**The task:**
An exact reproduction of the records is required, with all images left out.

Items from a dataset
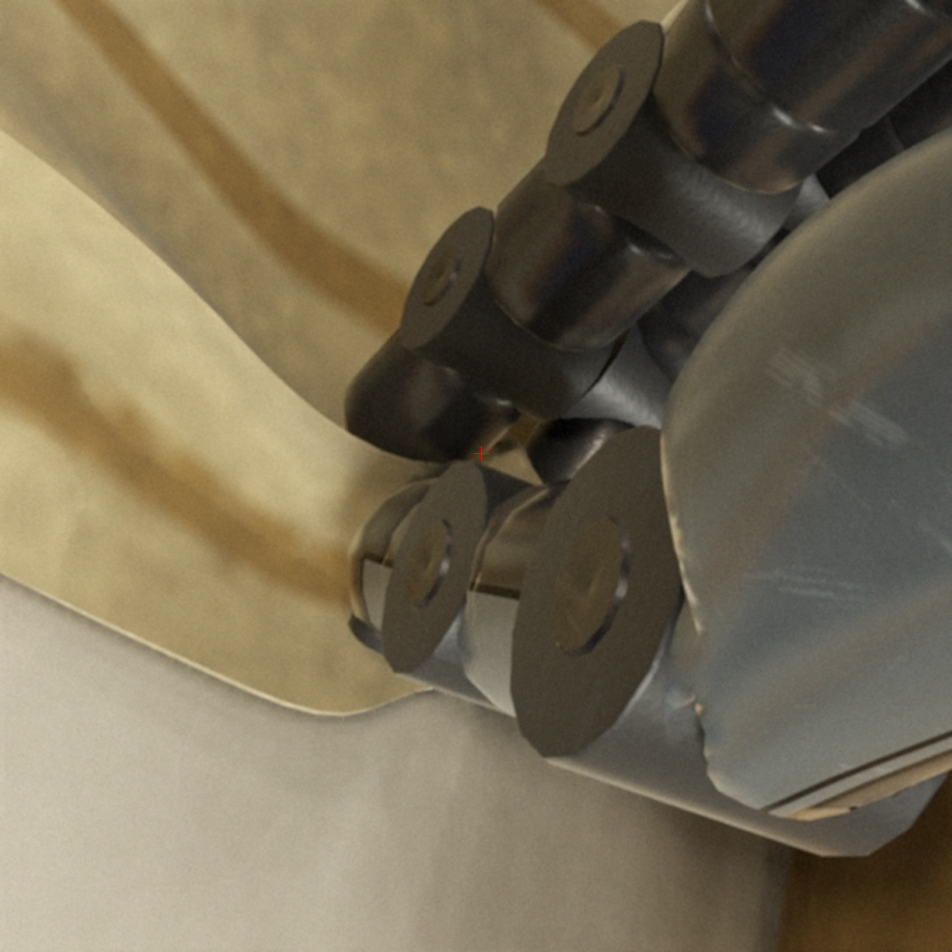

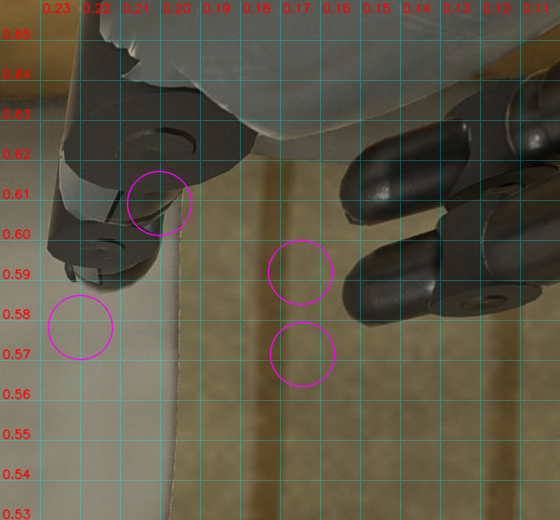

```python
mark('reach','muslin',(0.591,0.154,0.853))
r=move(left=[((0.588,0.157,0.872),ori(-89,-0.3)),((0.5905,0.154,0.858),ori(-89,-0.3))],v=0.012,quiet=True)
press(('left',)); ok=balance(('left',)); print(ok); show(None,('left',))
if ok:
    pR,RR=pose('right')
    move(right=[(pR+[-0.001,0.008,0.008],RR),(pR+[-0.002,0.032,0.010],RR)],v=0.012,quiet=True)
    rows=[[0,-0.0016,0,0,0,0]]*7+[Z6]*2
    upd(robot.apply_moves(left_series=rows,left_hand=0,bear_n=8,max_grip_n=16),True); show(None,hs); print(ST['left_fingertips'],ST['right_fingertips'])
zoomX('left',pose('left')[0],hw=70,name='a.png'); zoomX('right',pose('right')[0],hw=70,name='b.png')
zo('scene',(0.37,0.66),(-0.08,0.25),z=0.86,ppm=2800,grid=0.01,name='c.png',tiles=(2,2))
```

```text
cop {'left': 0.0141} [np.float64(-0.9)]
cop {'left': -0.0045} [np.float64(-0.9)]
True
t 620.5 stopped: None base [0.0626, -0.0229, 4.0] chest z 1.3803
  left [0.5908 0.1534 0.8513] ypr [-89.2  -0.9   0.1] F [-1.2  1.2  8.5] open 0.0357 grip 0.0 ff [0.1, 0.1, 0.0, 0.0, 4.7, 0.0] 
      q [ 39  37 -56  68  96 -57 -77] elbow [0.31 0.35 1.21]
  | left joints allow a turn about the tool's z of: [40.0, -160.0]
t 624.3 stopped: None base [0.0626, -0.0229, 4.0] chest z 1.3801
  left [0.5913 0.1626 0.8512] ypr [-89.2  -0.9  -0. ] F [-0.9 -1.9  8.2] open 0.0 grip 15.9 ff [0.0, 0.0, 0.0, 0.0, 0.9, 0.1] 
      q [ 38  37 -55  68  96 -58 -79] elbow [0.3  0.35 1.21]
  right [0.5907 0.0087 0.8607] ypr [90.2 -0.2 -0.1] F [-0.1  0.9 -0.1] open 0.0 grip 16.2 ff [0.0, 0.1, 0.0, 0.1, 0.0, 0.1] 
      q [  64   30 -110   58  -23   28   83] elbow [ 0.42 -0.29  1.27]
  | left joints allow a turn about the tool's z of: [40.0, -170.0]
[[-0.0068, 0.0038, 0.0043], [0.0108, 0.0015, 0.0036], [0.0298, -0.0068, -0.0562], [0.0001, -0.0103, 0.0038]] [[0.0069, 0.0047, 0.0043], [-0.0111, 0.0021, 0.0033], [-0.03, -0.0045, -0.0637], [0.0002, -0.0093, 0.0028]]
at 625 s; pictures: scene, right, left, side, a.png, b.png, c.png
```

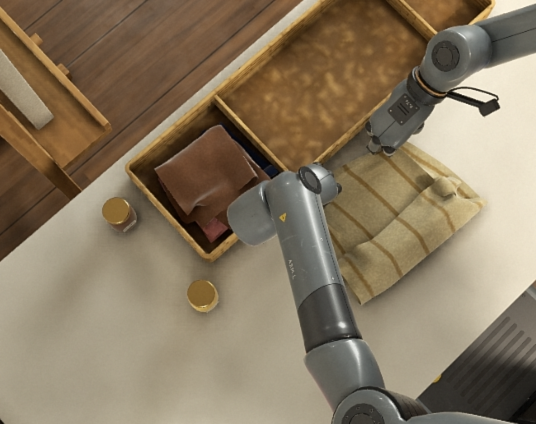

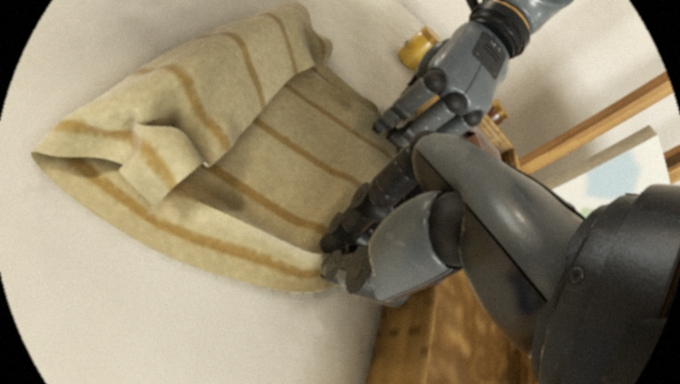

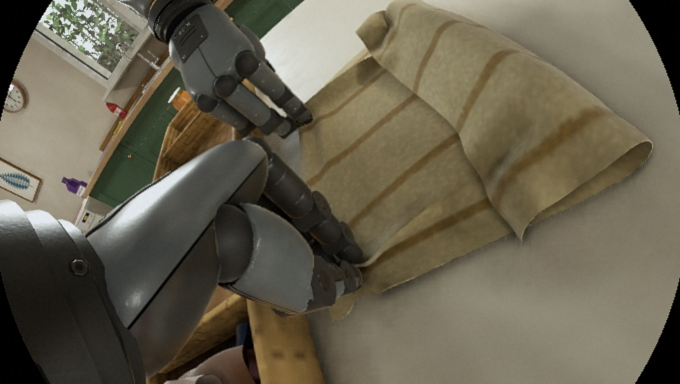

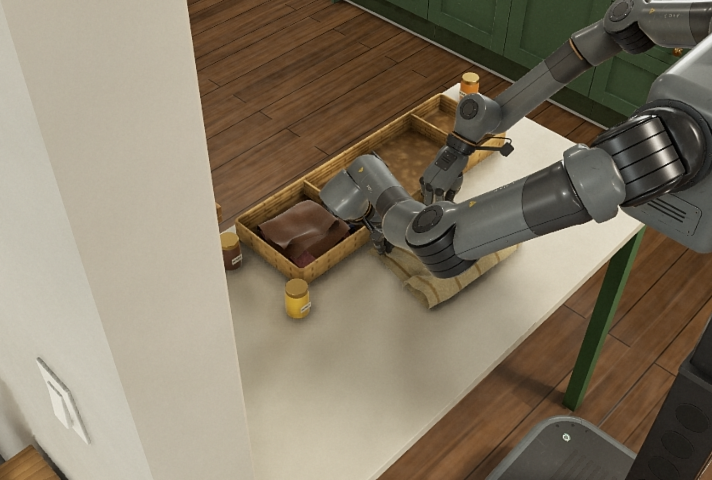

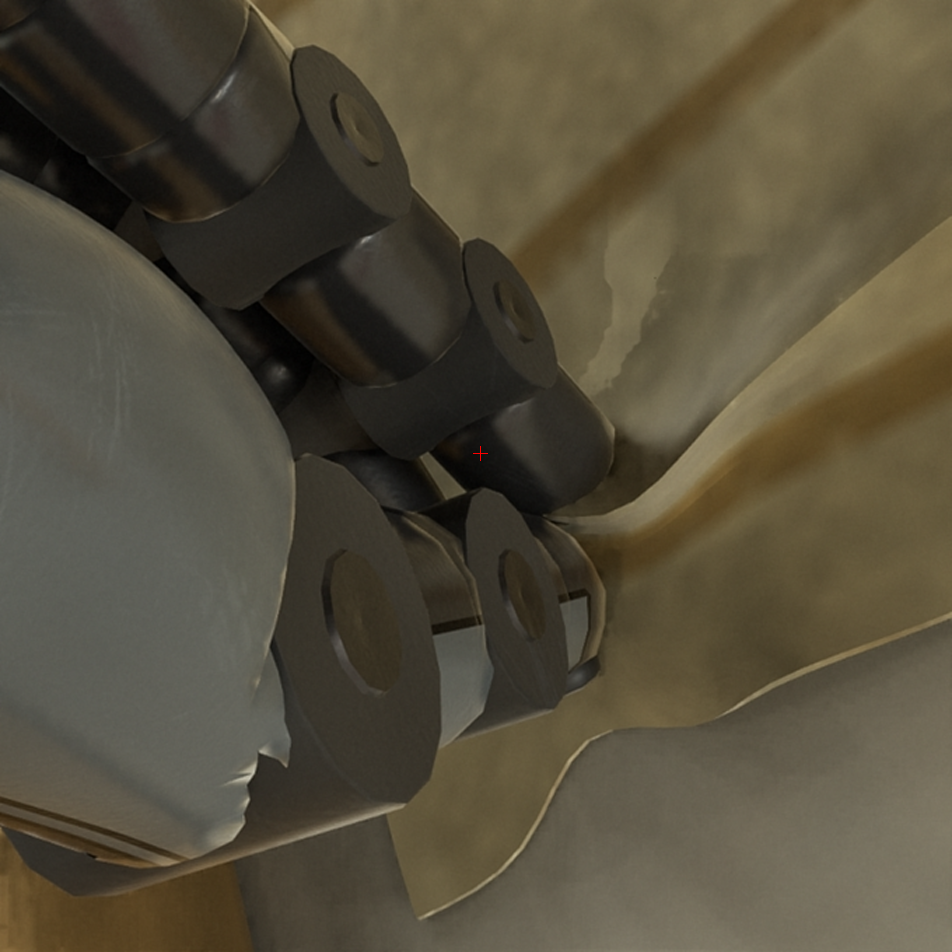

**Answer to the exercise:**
```python
mark('reach','muslin',(0.591,0.154,0.853))
r=move(left=[((0.588,0.157,0.872),ori(-89,-0.3)),((0.5905,0.154,0.858),ori(-89,-0.3))],v=0.012,quiet=True)
press(('left',)); ok=balance(('left',)); print(ok); show(None,('left',))
if ok:
    pR,RR=pose('right')
    move(right=[(pR+[-0.001,0.008,0.008],RR),(pR+[-0.002,0.032,0.010],RR)],v=0.012,quiet=True)
    rows=[[0,-0.0016,0,0,0,0]]*7+[Z6]*2
    upd(robot.apply_moves(left_series=rows,left_hand=0,bear_n=8,max_grip_n=16),True); show(None,hs); print(ST['left_fingertips'],ST['right_fingertips'])
zoomX('left',pose('left')[0],hw=70,name='a.png'); zoomX('right',pose('right')[0],hw=70,name='b.png')
zo('scene',(0.37,0.66),(-0.08,0.25),z=0.86,ppm=2800,grid=0.01,name='c.png',tiles=(2,2))
```

```text
cop {'left': 0.0141} [np.float64(-0.9)]
cop {'left': -0.0045} [np.float64(-0.9)]
True
t 620.5 stopped: None base [0.0626, -0.0229, 4.0] chest z 1.3803
  left [0.5908 0.1534 0.8513] ypr [-89.2  -0.9   0.1] F [-1.2  1.2  8.5] open 0.0357 grip 0.0 ff [0.1, 0.1, 0.0, 0.0, 4.7, 0.0] 
      q [ 39  37 -56  68  96 -57 -77] elbow [0.31 0.35 1.21]
  | left joints allow a turn about the tool's z of: [40.0, -160.0]
t 624.3 stopped: None base [0.0626, -0.0229, 4.0] chest z 1.3801
  left [0.5913 0.1626 0.8512] ypr [-89.2  -0.9  -0. ] F [-0.9 -1.9  8.2] open 0.0 grip 15.9 ff [0.0, 0.0, 0.0, 0.0, 0.9, 0.1] 
      q [ 38  37 -55  68  96 -58 -79] elbow [0.3  0.35 1.21]
  right [0.5907 0.0087 0.8607] ypr [90.2 -0.2 -0.1] F [-0.1  0.9 -0.1] open 0.0 grip 16.2 ff [0.0, 0.1, 0.0, 0.1, 0.0, 0.1] 
      q [  64   30 -110   58  -23   28   83] elbow [ 0.42 -0.29  1.27]
  | left joints allow a turn about the tool's z of: [40.0, -170.0]
[[-0.0068, 0.0038, 0.0043], [0.0108, 0.0015, 0.0036], [0.0298, -0.0068, -0.0562], [0.0001, -0.0103, 0.0038]] [[0.0069, 0.0047, 0.0043], [-0.0111, 0.0021, 0.0033], [-0.03, -0.0045, -0.0637], [0.0002, -0.0093, 0.0028]]
at 625 s; pictures: scene, right, left, side, a.png, b.png, c.png
```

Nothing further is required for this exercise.